Akibat kejadian ini, korban mengalami luka parah di sejumlah bagian tubuh dan saat ini masih menjalani penanganan intensif di RSUD Kabupaten Paniai.

Aparat gabungan dari Satgas Ops Damai Cartenz sektor Paniai bersama unsur TNI segera melakukan pemantauan di rumah sakit untuk memastikan korban memperoleh penanganan medis yang optimal.

Dari keterangan warga, korban diketahui sempat mengantar seorang perempuan dari arah pasar lama menuju Pasar Baru Waghete II. Ia juga sempat membunyikan klakson sebagai bentuk sapaan kepada warga.

Tak berselang lama, korban ditemukan dalam kondisi bersimbah darah di depan kios warga setelah diduga diserang saat perjalanan kembali. Warga kemudian membawanya ke RSUD Waghete II sebelum dirujuk ke fasilitas medis yang lebih lengkap di RSUD Paniai.

AM mengalami sejumlah luka serius, termasuk robekan di kedua pundak serta luka tusuk di tangan kanan, akibat diserang oleh tiga pelaku yang mengendarai satu sepeda motor. Identitas ketiganya belum diketahui dan saat ini tengah dalam proses penyelidikan lebih lanjut oleh pihak berwenang.

Kaops Damai Cartenz, Brigjen Pol Faizal Ramadhani, mengecam aksi pelaku penganiayaan, terutama terhadap warga sipil. Ia menegaskan pihaknya akan bertindak tegas dan tak mentolerir masalah ini.

“Saat ini kami telah menurunkan tim investigasi untuk mengungkap pelaku apakah ada keterlibatan dari kelompok KKB, serta memastikan korban mendapatkan penanganan terbaik. Situasi keamanan di wilayah tersebut juga kami pantau secara ketat,” tegas Faizal.

Kasatgas Humas Ops Damai Cartenz, Kombes Pol. Yusuf Sutejo, turut meminta masyarakat agar tetap tenang dan tidak terpancing situasi.
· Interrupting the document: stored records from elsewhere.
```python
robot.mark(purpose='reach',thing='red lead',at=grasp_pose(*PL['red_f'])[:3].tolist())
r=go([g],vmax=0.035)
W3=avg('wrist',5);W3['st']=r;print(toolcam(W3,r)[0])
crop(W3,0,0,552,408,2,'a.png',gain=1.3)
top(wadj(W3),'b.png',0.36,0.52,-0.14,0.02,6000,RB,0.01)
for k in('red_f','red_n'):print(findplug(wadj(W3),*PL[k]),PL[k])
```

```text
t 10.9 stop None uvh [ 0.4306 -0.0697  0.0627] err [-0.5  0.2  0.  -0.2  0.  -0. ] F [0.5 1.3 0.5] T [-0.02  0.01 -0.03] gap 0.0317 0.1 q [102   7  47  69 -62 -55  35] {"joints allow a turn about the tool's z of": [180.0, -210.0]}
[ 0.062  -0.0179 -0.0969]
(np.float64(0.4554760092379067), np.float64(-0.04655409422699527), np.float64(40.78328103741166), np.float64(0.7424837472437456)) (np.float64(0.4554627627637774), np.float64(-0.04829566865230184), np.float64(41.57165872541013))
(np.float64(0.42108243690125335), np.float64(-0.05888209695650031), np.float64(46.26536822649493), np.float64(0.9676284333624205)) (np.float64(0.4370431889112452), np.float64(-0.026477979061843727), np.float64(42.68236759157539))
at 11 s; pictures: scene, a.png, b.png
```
Ia juga mendorong warga untuk aktif melaporkan informasi yang dapat membantu pengungkapan kasus ini.

“Kami minta masyarakat tetap waspada dan menjaga situasi kondusif. Jika ada yang mengetahui informasi penting terkait kejadian ini, segera laporkan ke pihak berwajib. Kami butuh peran aktif masyarakat untuk bersama menciptakan rasa aman,” ujarnya.

Korban hingga saat ini masih dalam penanganan medis intensif dan belum bisa memberikan keterangan. Satgas memastikan proses penyembuhan korban akan terus dikawal, bersamaan dengan upaya pelacakan dan penindakan terhadap para pelaku.